Verizon se base, semble-t-il (nous n’avons même pas ouvert l’étude pour éviter de perdre plus de temps que celui qui nous aura été nécessaire à pondre ce petit billet) sur des « données recueillies auprès des autorités américaines, néerlandaises, australiennes, irlandaises ou encore britanniques« .

Tiens, le monde se limiterait-il à ces pays ? Pire, le cyber-monde qui est largement plus vaste encore, serait réduit à ces zones ? Voilà qui laisse de côté une flopée de serveurs troués et retroués.

Bien entendu, l’étude pointe les piratages de LulzSec et d’Antisec. Par nature, ils sont faits pour être le plus visible possible. On troue un serveur, on récolte les données et on les publie. Dans ce cas, ce n’est pas seulement l’admin du serveur et son PDG qui sont verts de rage, ce sont aussi les utilisateurs. Il y a donc des chances pour que tout le monde sache qu’un piratage ou un hack a eu lieu. Mais qui qui sait si ces groupes n’ont pas piratés une pétaflopée de serveurs dont ils n’ont pas parlé ?

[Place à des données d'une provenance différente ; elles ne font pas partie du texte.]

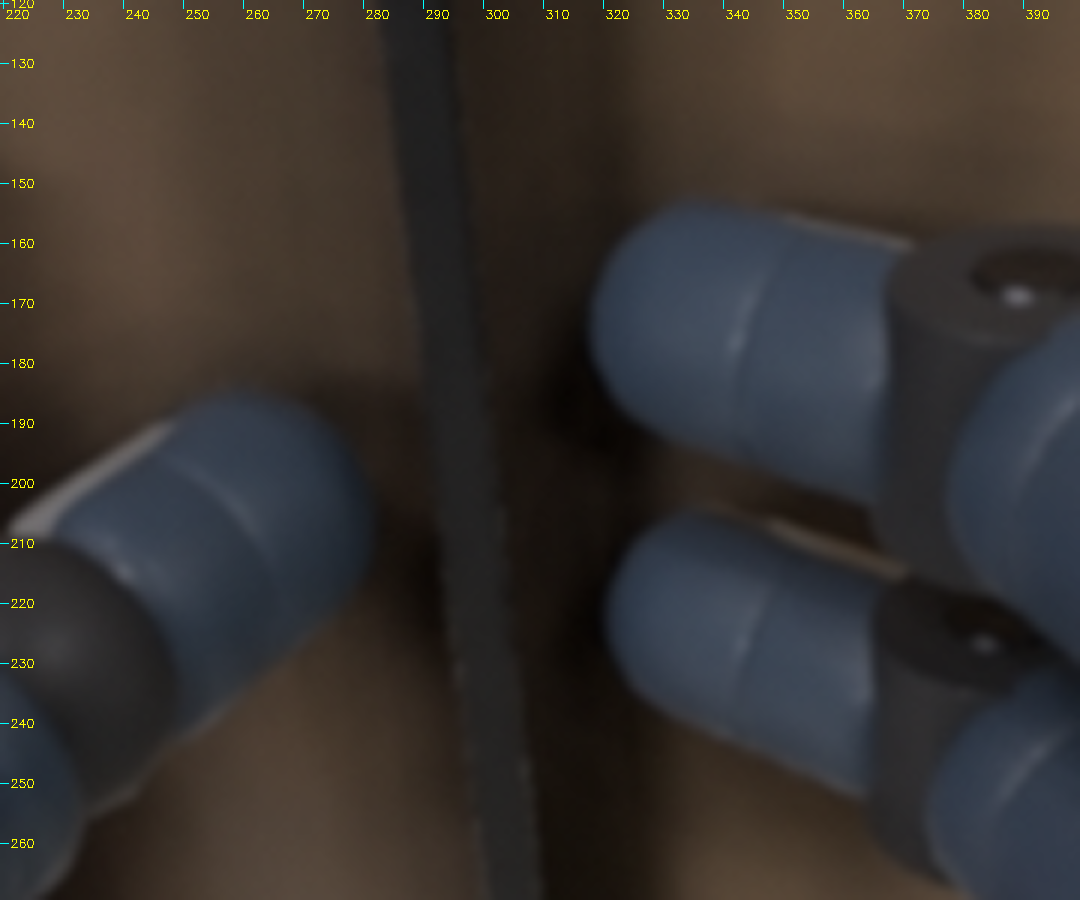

Oui, parce que, bien évidemment, ce rapport de Verizon ne prend pas en compte les millions de piratages de données qui restent sous les radars. Ces piratages ont pour vocation de ne pas être repérés car ils s’inscrivent dans la durée. C’est un peu le DPI du pirate… On entre, on se fait tout discret, on attend et l’on écoute.

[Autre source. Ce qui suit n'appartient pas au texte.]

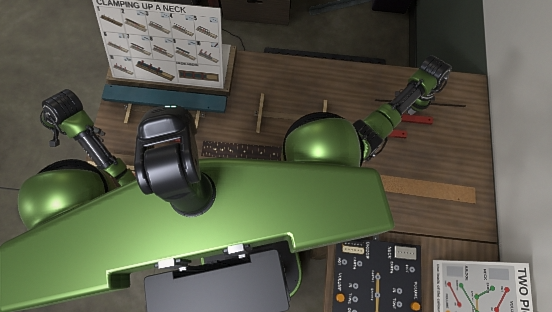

Du coup… Comment calcule-t-on ces 58% s’il manque une bonne partie des piratages ?

Au doigt mouillé ?

 

Le méchant hacktiviste…

Voyons-voir… Si l’on résume les hacktivistes qui récoltent des données sur le réseau à LulzSec et Antisec, comme semble un peu le faire cet article, on est tenté de dire, dans une tournure bien globalisante, que « les actions des hacktivistes restent illégales » quelles que soient les motivations :

les hacktivistes volent ces données pour réaliser un exploit qui fera parler d’eux. L’échelle de la faille, la sensibilité des données et la manière sont plus importantes que la valeur de ces données. A leur façon, les hacktivistes se comportent comme des vigies qui vérifient que les données sont convenablement gardées, ce qui ne retire en rien l’illégalité de leurs actions. A contrario, les organisations criminelles ne s’intéressent qu’à la valeur marchande de ces données.

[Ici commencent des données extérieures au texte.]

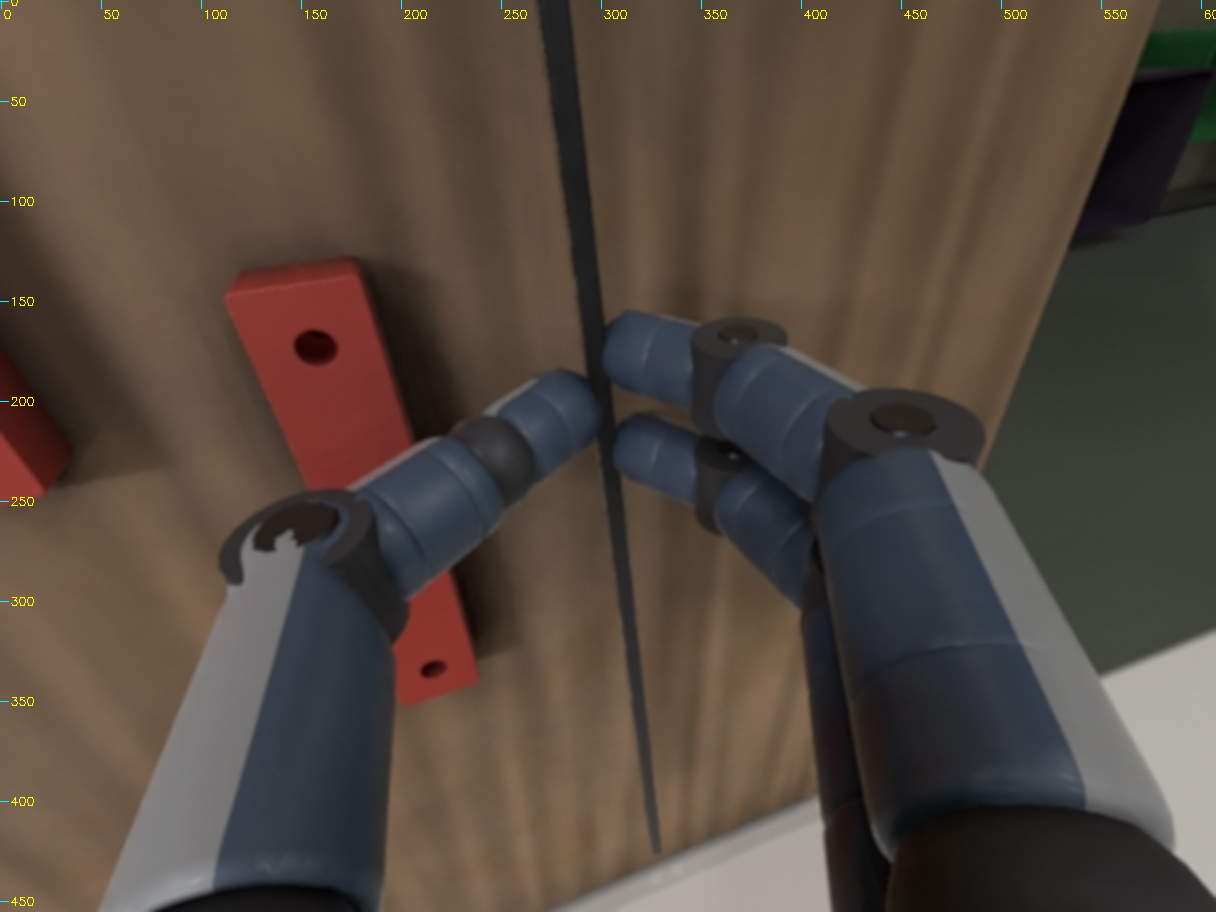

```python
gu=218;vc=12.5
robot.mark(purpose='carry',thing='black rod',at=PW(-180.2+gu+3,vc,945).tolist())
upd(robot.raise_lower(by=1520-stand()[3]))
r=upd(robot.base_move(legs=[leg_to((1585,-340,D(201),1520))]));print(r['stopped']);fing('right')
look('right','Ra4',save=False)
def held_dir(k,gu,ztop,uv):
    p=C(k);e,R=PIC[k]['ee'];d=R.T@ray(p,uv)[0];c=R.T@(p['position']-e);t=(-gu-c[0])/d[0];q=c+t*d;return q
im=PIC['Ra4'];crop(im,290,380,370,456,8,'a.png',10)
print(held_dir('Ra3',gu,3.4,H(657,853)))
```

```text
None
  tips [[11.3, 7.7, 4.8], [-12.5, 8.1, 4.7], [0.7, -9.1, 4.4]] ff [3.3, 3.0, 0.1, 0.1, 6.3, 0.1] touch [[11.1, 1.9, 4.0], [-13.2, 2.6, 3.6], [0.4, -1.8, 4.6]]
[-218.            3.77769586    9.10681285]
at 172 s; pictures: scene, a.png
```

Petit aparté fondé sur une expérience personnelle…

Chez Reflets, avec Telecomix et fhimt.com, nous avons récolté des tonnes de données personnelles dans le cadre d’OpSyria par exemple. Et franchement, il ne s’agit pas de piratage. Il y a des milliards de données personnelles qui sont stockées sur Internet sans protection aucune. Et d’ailleurs, la Justice française reconnait parfois que l’on peut accéder à des données personnelles que l’administrateur voudrait ne pas voir être dévoilées sans pour autant se rendre coupable de piratage.

Pour 01Net, « Le rapport de Verizon bat en brèche un grand nombre d’idées reçues concernant le piratage« . Ce que le rapport ne bat pas brèche, c’est l’idée que l’on peut se faire d’un certain journalisme paresseux.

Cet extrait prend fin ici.